Le 24 mars dernier, le département d’État reconnaissait pourtant officiellement Mawla, alias Al-Qourachi, comme le nouveau chef de l'EI et le couchait sur la liste des plus importants "terroristes" de la planète (Specially Designated Global Terrorist, SDGT).

Cet ancien officier de l'armée de Saddam Hussein, diplômé de l'université des sciences islamiques de Mossoul, s'engage dans les rangs d'Al-Qaida après l'invasion américaine en Irak et la capture de Saddam Hussein en 2003, selon le think tank Counter Extremism Project (CEP).

- "Liquidation de la minorité yazidie" -

Il est incarcéré en 2004 dans la prison américaine de Bucca, considérée comme la pépinière du jihadisme au Levant, où il rencontre Baghdadi. Libéré pour raisons inconnues, il s'engage aux côtés de son camarade de détention, lequel prend en 2010 le contrôle de la branche irakienne d’Al-Qaida avant de créer successivement l'État islamique en Irak, puis l'État islamique en Irak et en Syrie (Daech en arabe).

Selon le CEP, "Mawla s'est rapidement hissé au sein des rangs supérieurs de l'insurrection, et était surnommé +le professeur+ et le +destructeur+", acquérant une réputation d'homme brutal, notamment via l'élimination des opposants de l'émir au sein d'EI.

Sa ville natale de Tal Afar, à 70 kilomètres de Mossoul, voit proliférer les ateliers d'explosifs et les projets d'attentats. "Outre ses responsabilités dans un tel terrorisme de masse, +Abou Omar le Turkmène+ joue un rôle majeur dans la campagne jihadiste de liquidation de la minorité yazidie par les massacres, l'expulsion et l’esclavage sexuel", soulignait récemment Jean-Pierre Filiu, professeur à Sciences-Po Paris, spécialiste du jihadisme.

- L'EI "solvable, créative, mortelle" -

Aujourd'hui, Mawla doit redonner vigueur et activité à un groupe certes affaibli au regard de "l'âge d'or" du califat (2014-2019), mais qui bénéficie d'un début de désengagement américain dans la région et de l'énergie déployée par les appareils d'États pour lutter contre la pandémie.

Ces derniers mois en Syrie, l'EI a ainsi réalisé en moyenne une attaque tous les trois jours, selon un dossier du Center for global policy (CGP) américain.
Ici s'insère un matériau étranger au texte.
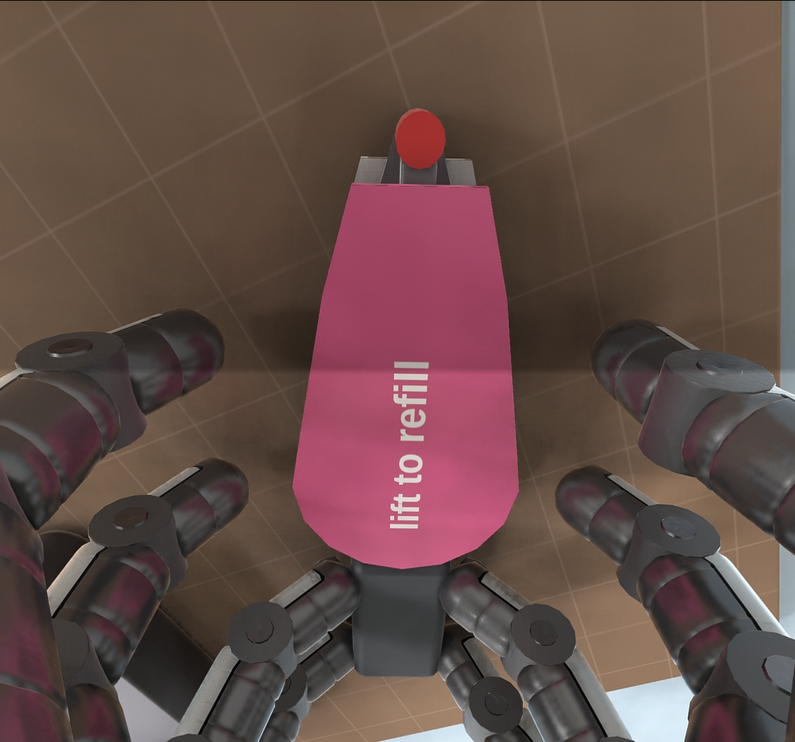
Hicham al-Hachémi, l'un des meilleurs experts de l'EI récemment abattu à Bagdad, estimait pour sa part à 7 millions de dollars mensuels les revenus de l'organisation en Irak, entre investissements et taxes diverses.

"Malgré ses pertes sérieuses en territoire et en personnel, (Daech) reste financièrement solvable, créative, mortelle et encore une fois suffisamment confiante pour menacer ceux qui violent ses principes", confirmait le Dr. Abdullah Al-Ghadhawi, analyste et journaliste syrien, dans ce dossier du CGP.
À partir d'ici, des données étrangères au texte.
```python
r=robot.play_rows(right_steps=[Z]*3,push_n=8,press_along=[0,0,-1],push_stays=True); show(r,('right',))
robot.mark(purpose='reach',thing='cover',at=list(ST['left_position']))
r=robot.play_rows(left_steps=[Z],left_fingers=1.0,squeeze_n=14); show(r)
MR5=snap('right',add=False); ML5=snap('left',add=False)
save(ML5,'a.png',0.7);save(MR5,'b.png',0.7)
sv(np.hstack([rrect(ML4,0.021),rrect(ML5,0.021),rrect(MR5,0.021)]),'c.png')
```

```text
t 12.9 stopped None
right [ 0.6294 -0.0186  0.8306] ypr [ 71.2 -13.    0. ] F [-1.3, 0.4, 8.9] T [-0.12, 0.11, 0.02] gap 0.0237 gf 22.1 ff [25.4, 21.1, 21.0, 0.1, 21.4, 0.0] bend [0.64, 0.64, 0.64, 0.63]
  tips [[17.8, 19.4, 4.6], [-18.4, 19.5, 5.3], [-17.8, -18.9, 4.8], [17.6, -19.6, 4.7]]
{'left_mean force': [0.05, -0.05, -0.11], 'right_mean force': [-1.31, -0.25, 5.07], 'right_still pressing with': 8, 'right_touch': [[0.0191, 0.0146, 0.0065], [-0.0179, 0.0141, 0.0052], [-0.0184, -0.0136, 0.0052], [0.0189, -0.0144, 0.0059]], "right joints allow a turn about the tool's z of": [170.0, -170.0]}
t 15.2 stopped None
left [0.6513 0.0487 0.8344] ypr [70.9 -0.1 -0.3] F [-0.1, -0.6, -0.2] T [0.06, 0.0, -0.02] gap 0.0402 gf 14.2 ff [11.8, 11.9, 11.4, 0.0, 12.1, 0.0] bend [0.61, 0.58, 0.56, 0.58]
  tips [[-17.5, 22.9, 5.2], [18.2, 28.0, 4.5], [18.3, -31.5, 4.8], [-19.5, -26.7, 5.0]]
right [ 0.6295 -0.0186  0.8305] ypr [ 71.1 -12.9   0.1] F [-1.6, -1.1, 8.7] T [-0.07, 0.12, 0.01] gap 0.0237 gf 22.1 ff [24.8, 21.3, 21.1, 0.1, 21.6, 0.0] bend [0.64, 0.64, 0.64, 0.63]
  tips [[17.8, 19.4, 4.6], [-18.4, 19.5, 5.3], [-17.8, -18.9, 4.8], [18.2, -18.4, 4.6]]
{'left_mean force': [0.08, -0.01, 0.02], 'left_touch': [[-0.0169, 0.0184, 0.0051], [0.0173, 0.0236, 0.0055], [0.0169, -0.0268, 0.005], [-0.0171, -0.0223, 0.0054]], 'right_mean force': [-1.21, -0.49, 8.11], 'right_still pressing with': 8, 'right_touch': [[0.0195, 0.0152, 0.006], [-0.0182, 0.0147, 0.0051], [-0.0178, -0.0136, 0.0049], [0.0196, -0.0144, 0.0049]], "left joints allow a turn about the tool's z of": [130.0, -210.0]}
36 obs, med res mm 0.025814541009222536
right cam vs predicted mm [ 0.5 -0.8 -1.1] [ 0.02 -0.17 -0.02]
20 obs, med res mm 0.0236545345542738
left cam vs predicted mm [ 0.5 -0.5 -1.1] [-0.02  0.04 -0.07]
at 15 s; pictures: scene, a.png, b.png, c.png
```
Désormais, Mawla devra développer à la fois l'activité locale et internationale du groupe, affirme Seth Jones, spécialiste du terrorisme au Centre pour les études stratégiques internationales (CSIS) de Washington. "Il a une stratégie à la fois proche et lointaine, qu'il doit désormais mettre en œuvre", explique-t-il à l'AFP.
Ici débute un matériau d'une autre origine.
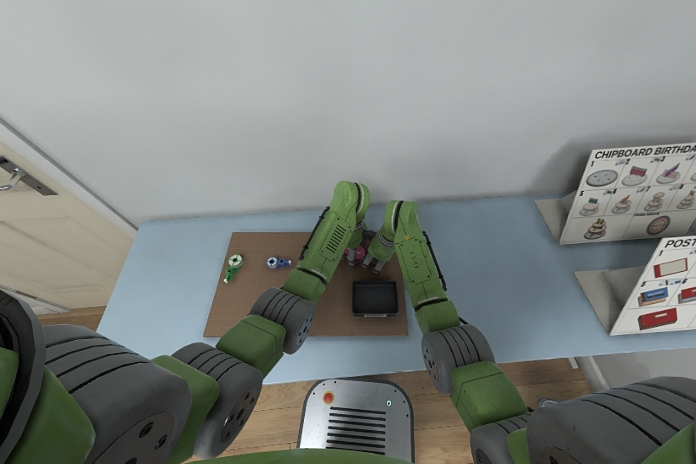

Il pourrait considérablement consolider son autorité par une frappe majeure, du type des attentats de Paris en novembre 2015, "mais la structure des opérations extérieures de l'EI a été durement touchée", rappelle l'expert, qui juge plus probables des attaques opportunistes, organisées par des sympathisants sans coordination centrale, et "généralement moins destructrices".

En attendant, comme souvent dans ce type de mouvement, "des plaintes contre lui remontent du terrain", souligne Seth Jones. Mais "s'il réussit et refonde un califat, si les États-Unis retirent leurs forces, s'il est capable de capitaliser sur d'autres pays, cela pourrait fonctionner longtemps et réduire les inquiétudes sur ses origines turkmènes".

Reste un dilemme fondamental entre le besoin de devenir une figure inspirante pour les candidats au jihad et celui de ne pas s'exposer à ceux qui veulent sa peau. Washington vient de doubler sa mise à prix, de 5 à 10 millions de dollars.